The Green Cup small group at Community staffed a taco booth, offering a vegetarian alternative to the traditional Friday night barbequed beef dinner.  A more recent entry, the Mississippi catfish dinner, was headed up by Sam and Vi Miller with the help of many CMC members. Sam is CMC's congregational representative to the relief sale.

Others contributed to the relief sale auction. Retired New Testament professor Dorothy Jean Weaver donated a Middle Eastern dinner that she will prepare and serve (raised $300). Ornithology enthusiast Matt Gingerich and retired biology professor A. Clair Mellinger donated a guided birdwatching (went for $400).

A 41" x 41" vintage feedsack wall hanging pieced by Carmen Wyse and quilted by colleague Mac McArthur-Fox was auctioned for $3,500. A 58" x 48" hand-braided wool rug made by MarthaJune Graber sold for $1,750. She was also part of a CMC Quilters Group that hand-quilted a "Stacked Bricks" wall hanging that went for $200.

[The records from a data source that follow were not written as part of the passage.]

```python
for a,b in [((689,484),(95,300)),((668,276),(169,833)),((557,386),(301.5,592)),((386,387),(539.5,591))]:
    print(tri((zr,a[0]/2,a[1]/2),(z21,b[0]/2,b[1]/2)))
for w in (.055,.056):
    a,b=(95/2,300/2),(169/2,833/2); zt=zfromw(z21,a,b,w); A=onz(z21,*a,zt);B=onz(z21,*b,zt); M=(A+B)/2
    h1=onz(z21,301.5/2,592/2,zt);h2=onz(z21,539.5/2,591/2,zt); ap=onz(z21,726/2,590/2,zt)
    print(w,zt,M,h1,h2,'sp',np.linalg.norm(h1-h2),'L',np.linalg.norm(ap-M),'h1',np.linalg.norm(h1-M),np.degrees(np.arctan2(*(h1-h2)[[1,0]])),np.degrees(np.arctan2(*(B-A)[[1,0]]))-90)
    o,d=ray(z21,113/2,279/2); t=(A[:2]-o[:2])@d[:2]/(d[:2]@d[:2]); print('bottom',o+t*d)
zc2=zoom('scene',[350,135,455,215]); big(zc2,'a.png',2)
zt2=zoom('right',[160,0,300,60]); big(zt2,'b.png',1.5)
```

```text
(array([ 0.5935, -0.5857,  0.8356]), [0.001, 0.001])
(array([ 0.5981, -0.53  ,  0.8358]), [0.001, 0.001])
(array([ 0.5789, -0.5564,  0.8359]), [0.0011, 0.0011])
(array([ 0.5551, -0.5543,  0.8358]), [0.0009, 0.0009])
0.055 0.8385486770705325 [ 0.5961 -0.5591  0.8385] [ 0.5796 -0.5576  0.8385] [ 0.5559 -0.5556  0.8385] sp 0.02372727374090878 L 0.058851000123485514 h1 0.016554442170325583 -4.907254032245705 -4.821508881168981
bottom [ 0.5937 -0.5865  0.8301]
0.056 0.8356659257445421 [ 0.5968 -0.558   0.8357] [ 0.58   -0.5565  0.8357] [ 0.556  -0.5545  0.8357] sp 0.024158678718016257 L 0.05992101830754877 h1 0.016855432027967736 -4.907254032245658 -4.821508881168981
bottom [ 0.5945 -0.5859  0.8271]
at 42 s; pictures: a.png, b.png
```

Dwight Kauffman spent many hours in his woodworking shop, donating handcrafted items to the auction – a chess and checker set with hand-turned pieces in walnut maple and oak (sold for $260); adjustable rotating shelves ($175); a quilt ladder in cherry ($250); a chest in cherry with seven drawers ($550); a chest with five drawers in cherry ($900); a barrister bookcase, four-shelf stacked unit in black walnut ($1,600); and two two-drawer filing cabinets in spalted maple from a Bluffton University tree ($675 total).  A table and two chairs for toddlers in reclaimed walnut made by Jay Hartzler sold for $400.  Marv Nisly crafted mission-style bookshelves in white oak that netted $425. Nisly is a member of the relief sale board and helps with the auction every year.

Greg Yoder organized music for the sale and is lining up a Walking Roots Band concert to benefit the relief sale on Dec. 8. Other CMC persons donated baked goods or helped with set up and take down at the sale.

CMC children raised $1,593.75 of the nearly $25,000 received from congregations for the "My Coins Count" project with funds divided between Virginia Mennonite Missions and Mennonite Central Committee.

Timothy Stoltzfus Jost, who serves on the relief sale board, said, "It's amazing – the Virginia relief sale raised almost $400,000 this year in 24 hours, and CMC did its part in making this happen."